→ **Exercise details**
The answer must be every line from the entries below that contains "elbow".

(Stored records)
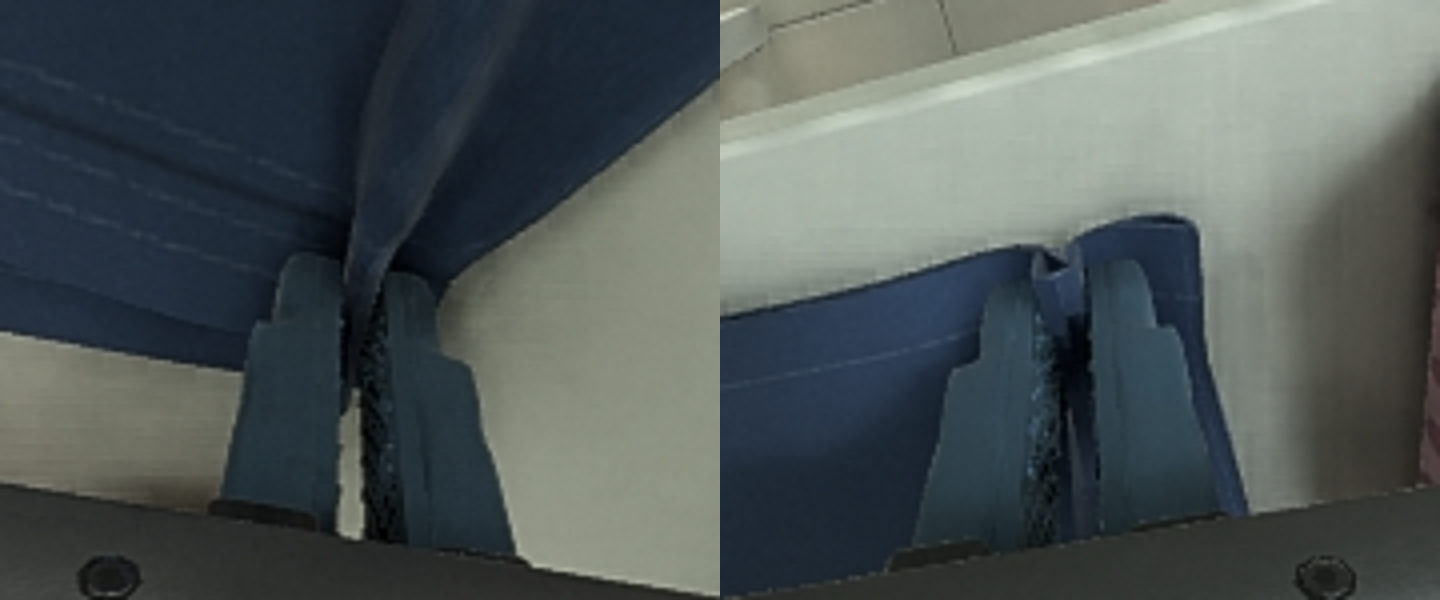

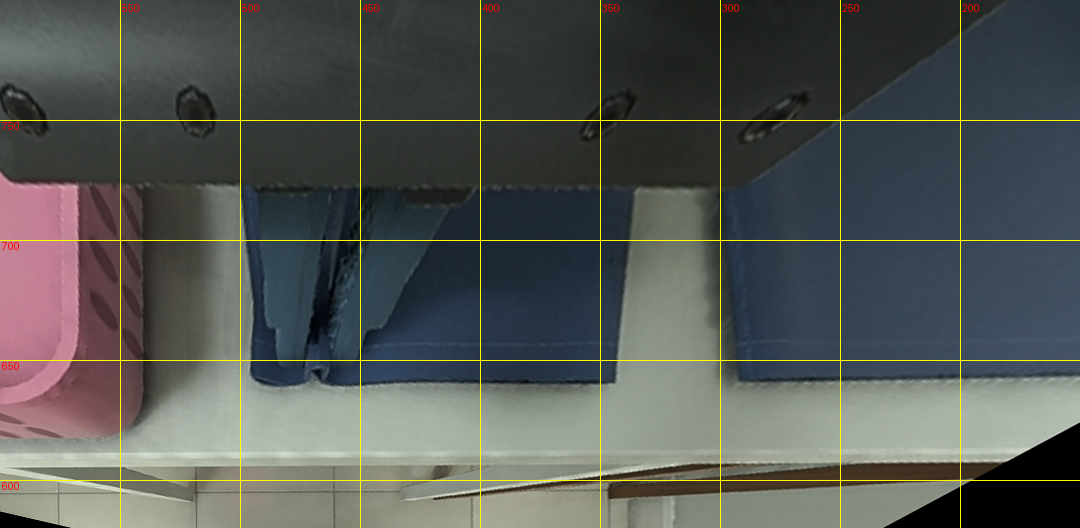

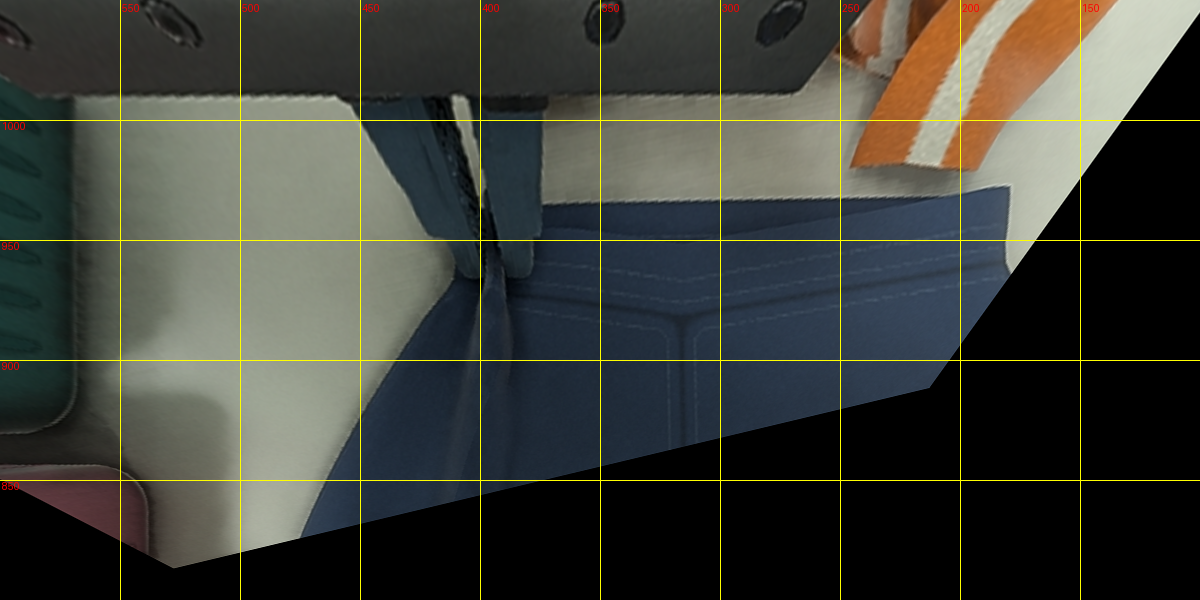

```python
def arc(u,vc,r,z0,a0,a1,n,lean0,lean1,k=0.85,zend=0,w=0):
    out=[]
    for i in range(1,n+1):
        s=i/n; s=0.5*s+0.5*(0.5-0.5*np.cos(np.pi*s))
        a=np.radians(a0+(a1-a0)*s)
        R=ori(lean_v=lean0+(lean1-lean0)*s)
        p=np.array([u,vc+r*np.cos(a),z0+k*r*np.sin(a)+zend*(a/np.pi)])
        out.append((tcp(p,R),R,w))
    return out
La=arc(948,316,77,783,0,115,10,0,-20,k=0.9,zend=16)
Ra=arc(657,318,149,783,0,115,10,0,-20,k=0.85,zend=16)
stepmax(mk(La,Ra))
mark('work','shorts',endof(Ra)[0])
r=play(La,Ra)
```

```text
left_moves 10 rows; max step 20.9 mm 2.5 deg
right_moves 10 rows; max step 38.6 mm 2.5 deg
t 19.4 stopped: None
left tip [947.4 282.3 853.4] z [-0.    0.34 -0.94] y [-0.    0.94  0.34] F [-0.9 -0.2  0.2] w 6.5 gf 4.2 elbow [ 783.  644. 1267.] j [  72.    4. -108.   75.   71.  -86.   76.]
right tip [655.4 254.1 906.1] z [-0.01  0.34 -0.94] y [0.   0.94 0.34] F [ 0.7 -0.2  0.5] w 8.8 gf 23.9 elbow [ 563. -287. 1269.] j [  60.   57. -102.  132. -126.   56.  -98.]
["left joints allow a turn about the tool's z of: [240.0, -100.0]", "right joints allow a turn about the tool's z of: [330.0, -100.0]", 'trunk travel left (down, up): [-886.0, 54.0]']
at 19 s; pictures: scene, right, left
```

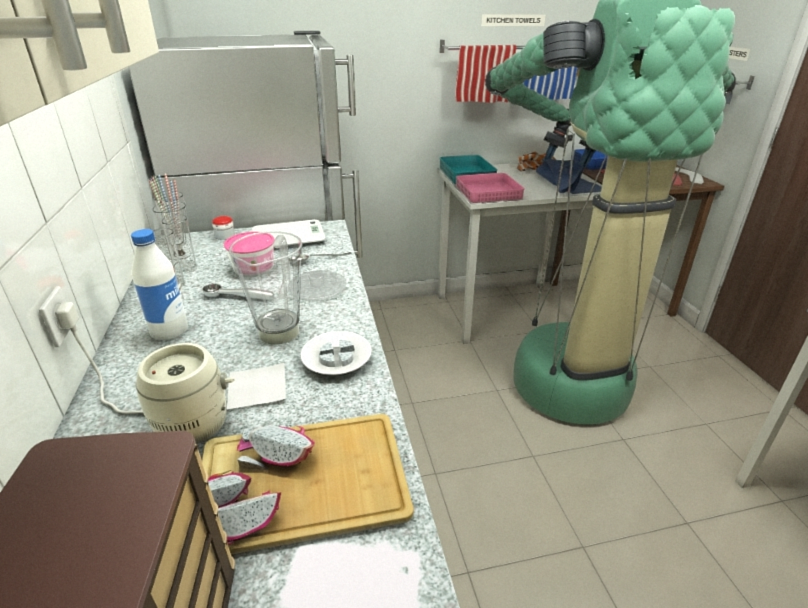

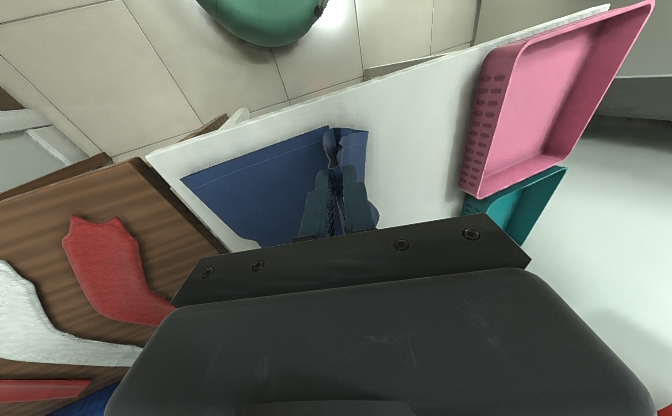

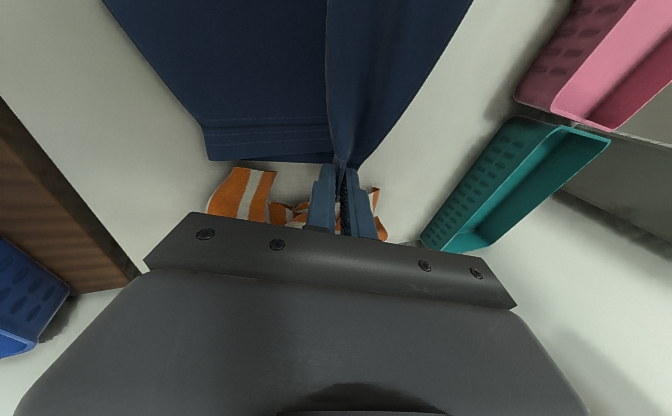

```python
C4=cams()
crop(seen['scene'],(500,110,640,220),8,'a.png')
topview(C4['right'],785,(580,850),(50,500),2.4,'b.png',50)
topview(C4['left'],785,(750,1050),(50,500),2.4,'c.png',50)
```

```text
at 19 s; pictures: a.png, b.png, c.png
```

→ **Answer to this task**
left tip [947.4 282.3 853.4] z [-0.    0.34 -0.94] y [-0.    0.94  0.34] F [-0.9 -0.2  0.2] w 6.5 gf 4.2 elbow [ 783.  644. 1267.] j [  72.    4. -108.   75.   71.  -86.   76.]
right tip [655.4 254.1 906.1] z [-0.01  0.34 -0.94] y [0.   0.94 0.34] F [ 0.7 -0.2  0.5] w 8.8 gf 23.9 elbow [ 563. -287. 1269.] j [  60.   57. -102.  132. -126.   56.  -98.]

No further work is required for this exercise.